The Burr sisters were the daughters of Edmund and Anna Burr, for whom the Victorian-era house at 1772 Vallejo Street was built. Edmund’s father, former mayor Ephraim Burr, was a major landholder in Cow Hollow and Pacific Heights; he built the Vallejo Street home as a wedding present for Edmund and his wife, Anna, who raised three daughters there: Elsie, born in 1877; Marian, born in 1884; and Alice, born in 1888. Elsie married writer and sociologist Harry Overstreet and raised three boys, one of whom became a successful gynecologist, inventing the Overstreet forceps. Elsie later divorced Overstreet, and eventually settled in Berkeley; her two younger sisters never married.

Alice Burr, a budding photographer, is credited with a series of photographs of soldiers marching down Van Ness Avenue before they embarked to Manila during the Spanish-American war. These images — which she took in the spring of 1898 when she was only 10 years old — are now in the collection of the California Historical Society. The backgrounds of those photos record the remarkable residential properties that lined Van Ness before they were destroyed in the 1906 earthquake and fire. Alice became a successful artist and photographer, eventually building a separate studio behind the Burr mansion that faced Green Street. This little studio, designed for Alice in 1916 by Henry Higby Gutterson, the architect of the Storybook castle complex nearby at 1729 Vallejo, sits beside Wurster’s house for Harley and Georgiana Stevens, which was completed in 1941.

Alice and Marian Burr were the cousins of the Allyne sisters, who lived a block away in their family home until the early 1960s. Allyne Park sits on the lot once occupied by their grand home, which was on par with the elaborate Burr home. By 1963, both of the Allyne sisters had died and a bit of controversy arose about what to do with their home before it was eventually demolished to create today’s park. However, in 1969, Alice Burr’s estate successfully secured a landmark designation for the Burr mansion on Vallejo, which became Landmark #31 and still stands.

Georgiana Stevens, Wurster’s client on Green Street, stepped in and purchased the home. In 1970, Stevens, along with attorney Rubin Glickman, applied to to convert the building into offices. Planning Commission minutes noted: “The city owes a debt of gratitude to Mrs. Stevens for her efforts to preserve the Burr house. And she indicated she was pleased Mr. Glickman had the imagination to conceive of a use which would enable the building to remain in its present state.”

The cottage at 2514 Gough projects out over the brick retaining wall in treehouse fashion.

While efforts were ongoing to save the Burr mansion from the fate of the Allyne house, the two Burr cottages Wurster designed were sold to new owners in the early 1970s: Thomas C. Stapleton and Levin A. Sledge.
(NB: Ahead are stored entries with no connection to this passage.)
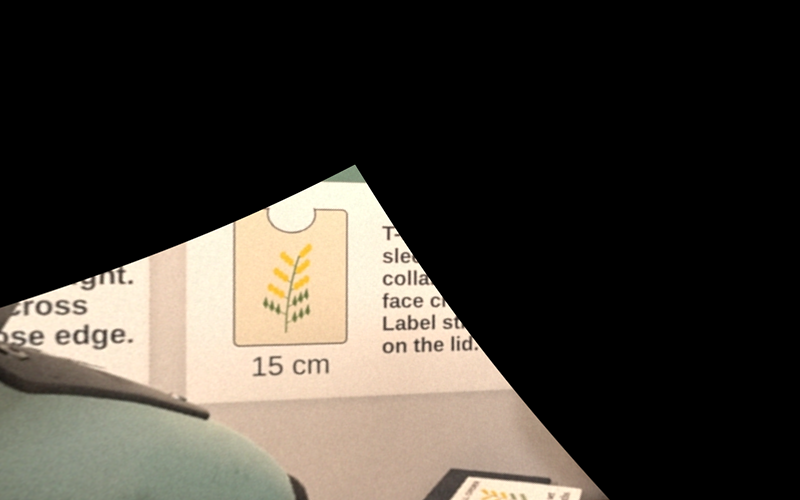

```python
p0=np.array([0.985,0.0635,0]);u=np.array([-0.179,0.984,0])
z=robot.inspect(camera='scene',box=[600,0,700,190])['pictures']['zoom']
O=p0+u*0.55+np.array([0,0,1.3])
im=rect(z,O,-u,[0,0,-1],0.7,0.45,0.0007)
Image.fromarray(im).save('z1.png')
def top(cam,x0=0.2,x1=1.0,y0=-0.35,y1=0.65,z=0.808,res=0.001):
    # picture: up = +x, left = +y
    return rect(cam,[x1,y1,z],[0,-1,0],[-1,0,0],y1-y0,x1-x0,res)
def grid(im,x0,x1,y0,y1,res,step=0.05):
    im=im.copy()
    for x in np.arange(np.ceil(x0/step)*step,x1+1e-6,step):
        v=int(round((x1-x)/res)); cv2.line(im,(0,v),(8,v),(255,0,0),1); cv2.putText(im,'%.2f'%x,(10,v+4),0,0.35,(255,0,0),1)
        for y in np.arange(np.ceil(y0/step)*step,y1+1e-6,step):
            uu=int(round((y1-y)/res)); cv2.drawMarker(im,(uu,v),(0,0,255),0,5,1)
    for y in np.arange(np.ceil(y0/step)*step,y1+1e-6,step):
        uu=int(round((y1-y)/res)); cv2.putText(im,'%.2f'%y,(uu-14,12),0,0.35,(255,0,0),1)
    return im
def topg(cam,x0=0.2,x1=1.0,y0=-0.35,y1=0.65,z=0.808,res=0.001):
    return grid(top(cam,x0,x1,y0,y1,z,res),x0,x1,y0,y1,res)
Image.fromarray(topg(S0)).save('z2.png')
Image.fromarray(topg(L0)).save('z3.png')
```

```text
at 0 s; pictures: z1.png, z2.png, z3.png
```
The homes have subsequently changed hands a few additional times.

The adjacent dwellings, each accessed by a set of stairs, march up the Gough Street slope. The northernmost, 2516 Gough, is downhill from the other cottage at 2514 Gough. Wurster set this two-unit dwelling on top of the brick retaining wall, punctuated by the garage doors. There is a front and rear unit, each accessed via an outdoor, brick-paved walkway. The front two-story unit has a ribbon of windows at the first level, paired with windows of the same proportion above. An overhanging hipped roof along Gough caps the front facade, punctuated by a brick chimney along the north elevation.
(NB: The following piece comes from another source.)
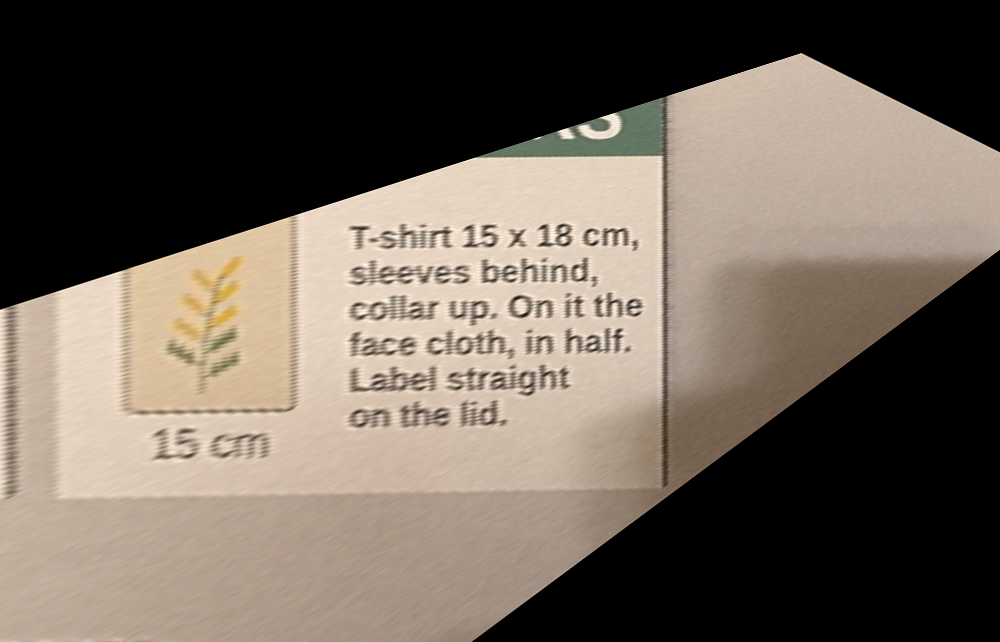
The cottage at 2514 projects out over the brick retaining wall in treehouse fashion. The glazed room created by the overhang is capped with the same hipped roof used on the downhill partner. This simple grouping of dwellings epitomizes Wurster’s design philosophy and incorporates his typical assemblage of wood, brick and glass.

When World War II began, Wurster’s practice took a different turn. All of the homes he built in the neighborhood set the tone for subsequent commissions undertaken both on his own and with partners Theodore Bernardi and Donn Emmons.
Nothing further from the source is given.